En septembre 2019, Danielle McCann, alors ministre de la Santé, et Isabelle Charest, ministre déléguée à l’Éducation, ont lancé les travaux en vue de la première Stratégie nationale sur les commotions cérébrales. Danielle McCann a parlé d’inclure les personnes âgées, mais aucune mention des femmes aux prises avec un conjoint violent. D’ailleurs, il n’y avait pas de représentant des milieux d’aide aux victimes de violence conjugale parmi les experts qui participaient aux travaux. (Nos demandes d'entrevues ont été refusées, mais dans un courriel, le ministère de la Santé nous assure tenir compte désormais de ces femmes, ndlr). Et dans le dernier plan d’action pour lutter contre la violence conjugale au Québec annoncé en décembre dernier, on ne parle pas non plus des femmes qui subissent un traumatisme crânien aux mains de leur conjoint.
Avec la pandémie, les cas de violence conjugale augmentent. Les risques de traumatismes crâniens aussi. Manon Monastesse remarque : "Ça, ça nous a beaucoup ébranlées de voir qu’en si peu de temps il y avait une augmentation au niveau de la sévérité des violences qui ont été vécues par ces femmes et ces enfants [...]. On a vu là une aggravation de la violence qu'elles ont vécue à la fois physique, à la fois psychologique".
La répétition des coups à la tête comporte des risques à long terme de développer des maladies neurodégénératives, notamment l’encéphalopathie traumatique chronique (ETC). L’ETC fait couler beaucoup d’encre depuis une vingtaine d’années; on l’avait alors découverte en étudiant le cerveau d’athlètes professionnels.
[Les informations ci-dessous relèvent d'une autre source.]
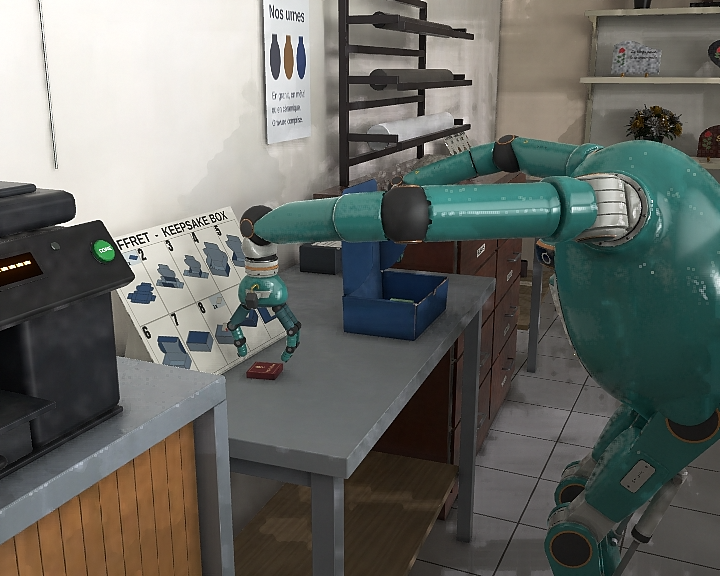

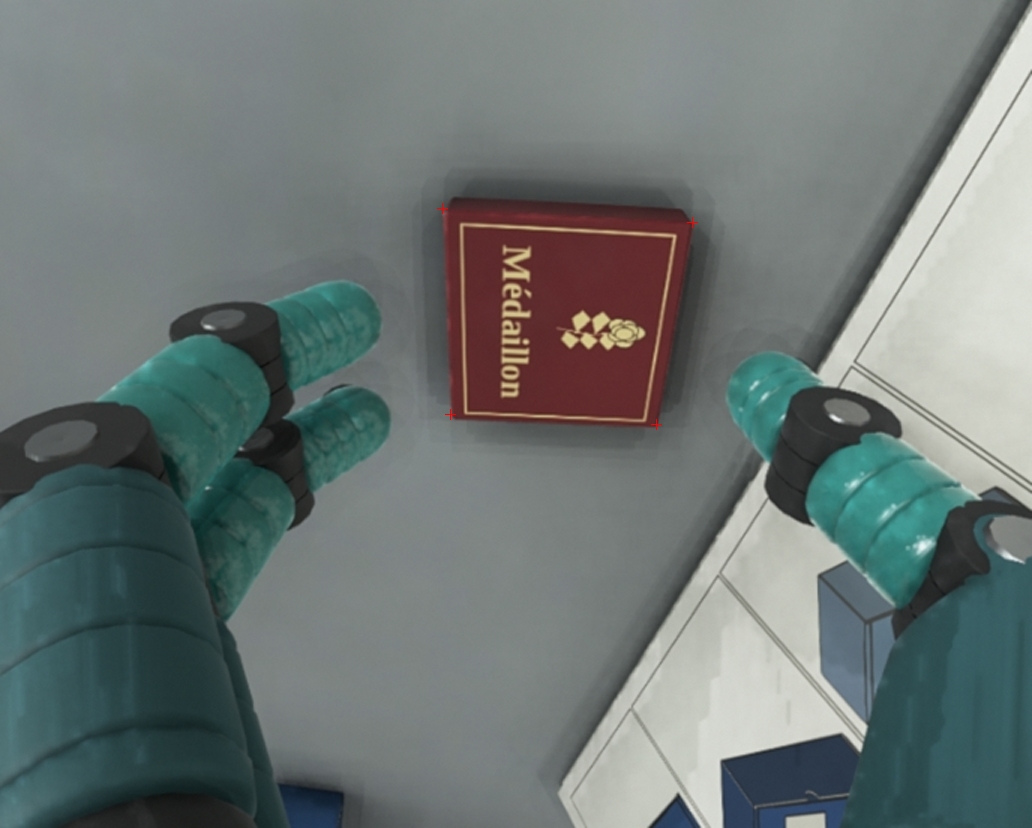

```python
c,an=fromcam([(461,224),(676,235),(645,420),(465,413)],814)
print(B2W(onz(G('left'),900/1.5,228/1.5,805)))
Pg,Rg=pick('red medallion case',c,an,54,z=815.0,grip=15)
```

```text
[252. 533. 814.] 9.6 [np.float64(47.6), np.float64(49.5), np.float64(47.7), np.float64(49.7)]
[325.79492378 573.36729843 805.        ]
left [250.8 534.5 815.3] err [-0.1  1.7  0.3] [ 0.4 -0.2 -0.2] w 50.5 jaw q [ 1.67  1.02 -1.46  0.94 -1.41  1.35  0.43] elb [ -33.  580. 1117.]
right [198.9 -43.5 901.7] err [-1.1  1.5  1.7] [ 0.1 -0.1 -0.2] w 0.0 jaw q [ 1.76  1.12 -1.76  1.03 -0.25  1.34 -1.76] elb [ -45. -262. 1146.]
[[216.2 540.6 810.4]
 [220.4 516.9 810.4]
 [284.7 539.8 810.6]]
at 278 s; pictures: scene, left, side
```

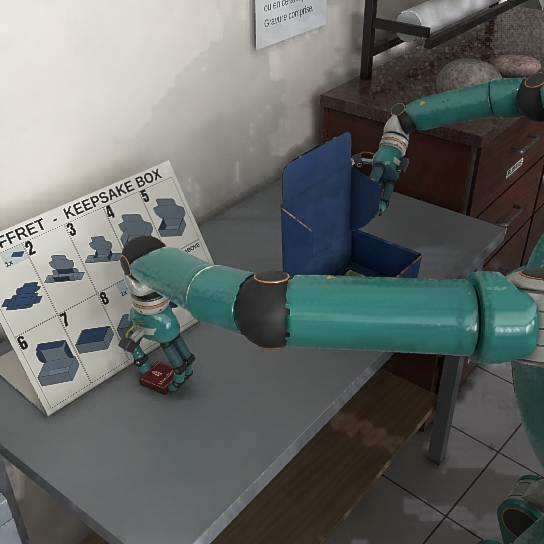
L’ex-conjoint de Danielle a été condamné à 30 mois de prison et inscrit au Registre national des délinquants sexuels pour 20 ans. Une mince consolation pour cette femme qui essaie tant bien que mal de se reconstruire. Ces blessures ont bouleversé sa vie quotidienne. "J'ai l'impression que tous ces gens-là voient dans mon front que moi j'ai de la misère juste à faire mon épicerie [...]. Tu pousses ton panier Danielle, tu fais les rangées, tu respires." Cet accès de rage a aussi affecté son gagne-pain. Incapable de se concentrer, elle ne pourra jamais reprendre le travail.